Come ricorda lo storico Ron Doel, testimone del lancio del Challenger, lo shock fu viscerale. Ha osservato dal Jet Propulsion Laboratory della NASA lo svolgersi della tragedia, contrapposta all’eccitazione del sorvolo di Urano da parte della Voyager 2. L’incidente costrinse a fare i conti con l’autocompiacimento e le carenze tecniche, culminando nel rapporto della Commissione Rogers, che affermò senza mezzi termini che la decisione di lanciare il Challenger era “imperfetta”.
Chiamate ravvicinate e sfide moderne
Anche nell’era dei voli spaziali commerciali, gli incidenti persistono. L’astronauta europeo Luca Parmitano ha subito una perdita d’acqua nella sua tuta spaziale durante una passeggiata spaziale nel 2013, mentre gli attacchi di detriti hanno ripetutamente danneggiato veicoli spaziali, tra cui la Soyuz MS-22 della Russia e la Shenzhou 20 della Cina. Nonostante queste chiamate ravvicinate, gli astronauti hanno continuato ad atterrare in sicurezza.
Oggi, la cadenza di lancio è drasticamente più alta.
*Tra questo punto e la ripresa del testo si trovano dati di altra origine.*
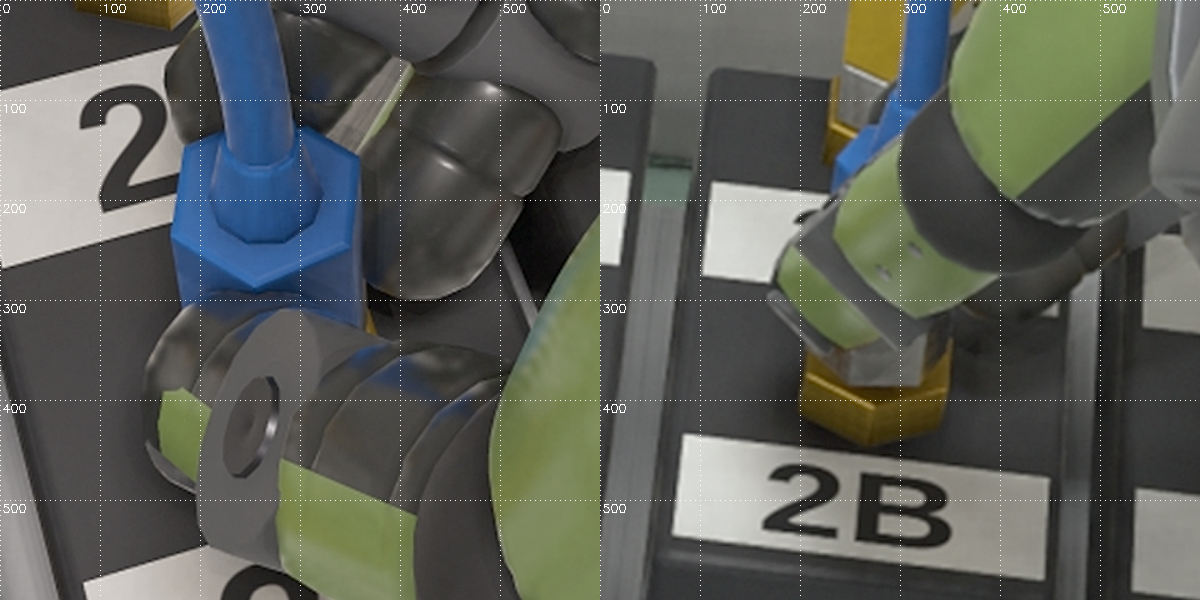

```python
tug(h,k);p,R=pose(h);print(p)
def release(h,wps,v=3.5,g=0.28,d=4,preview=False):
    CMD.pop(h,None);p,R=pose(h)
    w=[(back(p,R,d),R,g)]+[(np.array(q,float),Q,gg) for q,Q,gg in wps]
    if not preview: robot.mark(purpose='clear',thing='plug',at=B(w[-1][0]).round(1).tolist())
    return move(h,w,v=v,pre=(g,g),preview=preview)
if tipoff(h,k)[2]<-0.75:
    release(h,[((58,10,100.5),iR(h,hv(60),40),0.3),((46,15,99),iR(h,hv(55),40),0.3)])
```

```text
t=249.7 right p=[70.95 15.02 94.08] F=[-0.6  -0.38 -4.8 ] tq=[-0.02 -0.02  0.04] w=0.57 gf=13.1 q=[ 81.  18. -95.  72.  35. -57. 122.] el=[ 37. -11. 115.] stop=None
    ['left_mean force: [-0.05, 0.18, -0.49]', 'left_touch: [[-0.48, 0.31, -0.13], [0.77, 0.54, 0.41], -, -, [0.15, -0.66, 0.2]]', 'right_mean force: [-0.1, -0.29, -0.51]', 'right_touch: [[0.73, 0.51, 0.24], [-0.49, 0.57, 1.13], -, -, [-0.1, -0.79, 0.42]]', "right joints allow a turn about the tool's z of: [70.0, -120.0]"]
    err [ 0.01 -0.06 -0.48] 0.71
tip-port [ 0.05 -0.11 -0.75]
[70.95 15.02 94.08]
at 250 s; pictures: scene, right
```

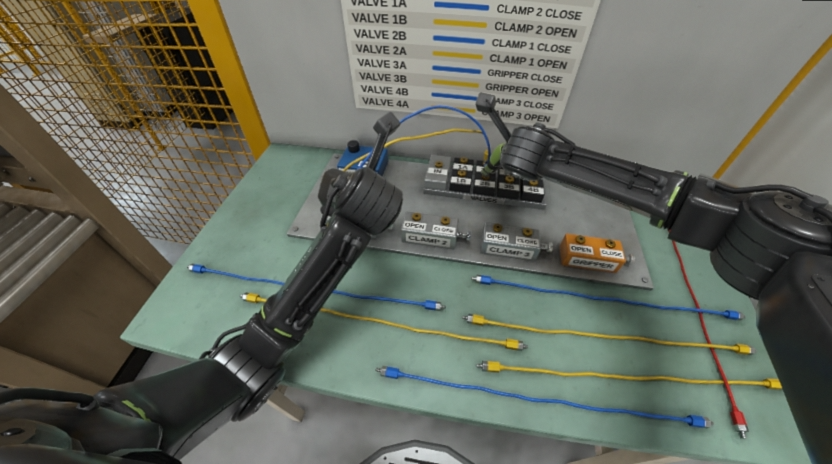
I razzi vengono lanciati ogni pochi giorni, aumentando la pressione sui protocolli di sicurezza. Mentre la NASA enfatizza test rigorosi e “lezioni apprese”, la complessità dei sistemi moderni significa che alcuni fallimenti sono inevitabili. Come afferma la fisica della Western University Pauline Barmby, “C’è un’enorme quantità di test, ma ci sono cose che non puoi testare… vedrai cosa succede solo quando sei effettivamente nello spazio”.
L’ascesa dei voli spaziali privati e nuove vulnerabilità
L’impennata delle società spaziali private – SpaceX, Blue Origin, Boeing e Virgin Galactic – ha amplificato sia le opportunità che i rischi. Blue Origin ha subito due guasti a veicoli (senza equipaggio), Virgin Galactic ha subito la morte di un pilota nel 2014 e persino SpaceX ha riscontrato occasionali intoppi di lancio o atterraggio. La forte dipendenza da un’unica azienda, come SpaceX, solleva preoccupazioni sulla vulnerabilità sistemica.
La capsula Starliner di Boeing ha dovuto affrontare problemi significativi durante la sua missione di test inaugurale con equipaggio nel 2024, costringendo la NASA a riportare indietro gli astronauti tramite una capsula SpaceX Crew Dragon dopo un lungo soggiorno sulla ISS. Anche i due precedenti voli di prova senza equipaggio dello Starliner hanno riscontrato problemi.
Una cultura di cautela, ma inevitabile incertezza
Il settore opera sotto un attento esame, con i funzionari della NASA che sottolineano il meticoloso processo decisionale per le missioni con equipaggio. Come ha affermato Jeff Radigan, direttore di volo principale della NASA per Artemis 2, in una recente conferenza stampa: “Potremmo imbatterci in un problema e l’ultima cosa che vogliamo fare è prendere una decisione troppo presto e quindi perdere un’opportunità”.
Il consiglio dell’astronauta in pensione Chris Hadfield sintetizza la mentalità: “Il tuo primo compito è non peggiorare le cose”. La realtà è che il volo spaziale richiede un rischio calcolato. La storia potrebbe non ripetersi, ma spesso fa rima. I sistemi si evolvono, ma permangono pericoli fondamentali.
Nonostante i progressi tecnologici, il volo spaziale umano comporterà sempre rischi intrinseci. Le lezioni del Challenger, del Columbia e di innumerevoli altri incidenti ci ricordano che il progresso ha un prezzo e che la vigilanza è l’unica costante nella ricerca delle stelle.